While exports grew 9% in July 2025, this comes from a low base following global economic challenges in FY2025. Key export markets in Africa, Latin America, and Southeast Asia face their own economic pressures, limiting potential for significant export-led growth.
ICRA’s projection assumes potential GST rate cuts materializing in the second half of FY2026. Without policy support, even the modest 1-4% growth projection could be at risk. The industry particularly seeks GST reduction from 28% to 18% for vehicles below certain engine capacities, which could improve affordability for mass-market segments.
Festive Season
The upcoming festive season (October-November 2025) will be crucial in determining whether FY2026 can achieve even the modest projected growth. Historical data suggests festive months account for 30-35% of annual sales, making this period critical for clearing accumulated inventory and achieving full-year targets.

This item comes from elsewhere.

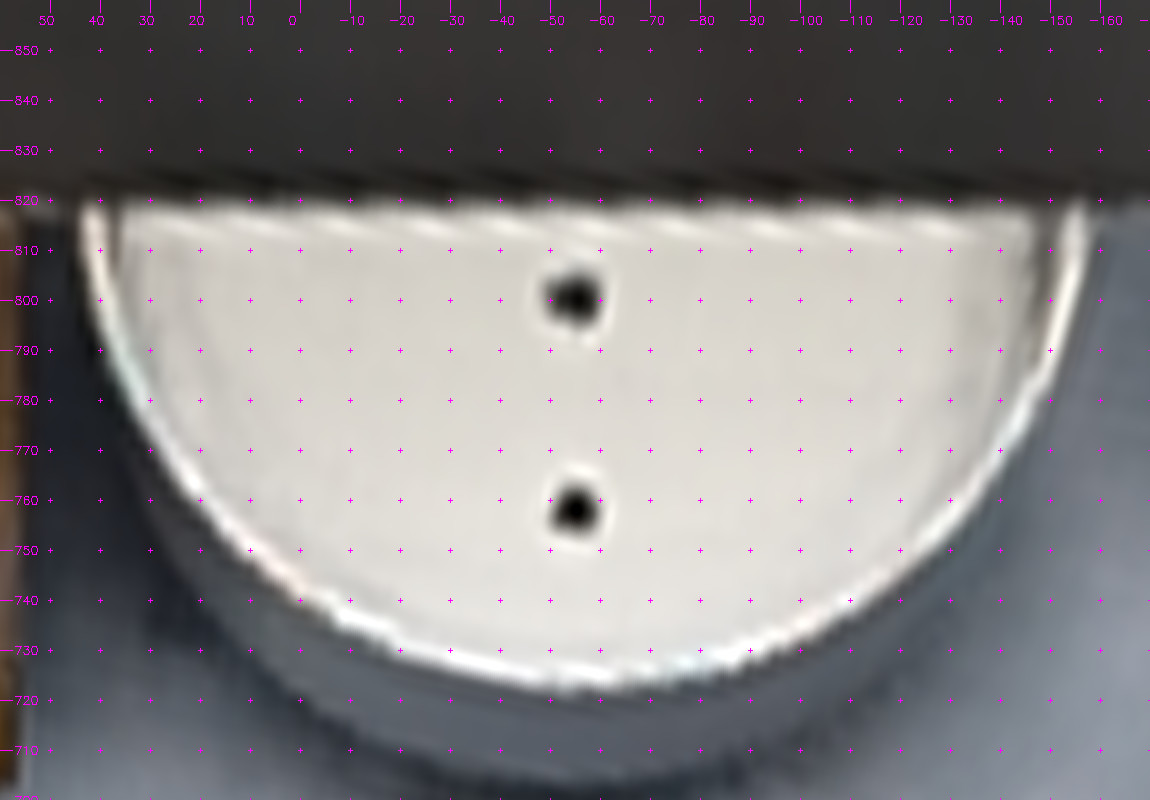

Industry stakeholders remain cautiously optimistic that a combination of new model launches, potential policy support, and festive season demand could help achieve the upper end of ICRA’s 1-4% growth projection. However, the stark contrast with recent years’ performance underscores the structural challenges facing India’s passenger vehicle industry as it navigates a more mature and competitive market landscape.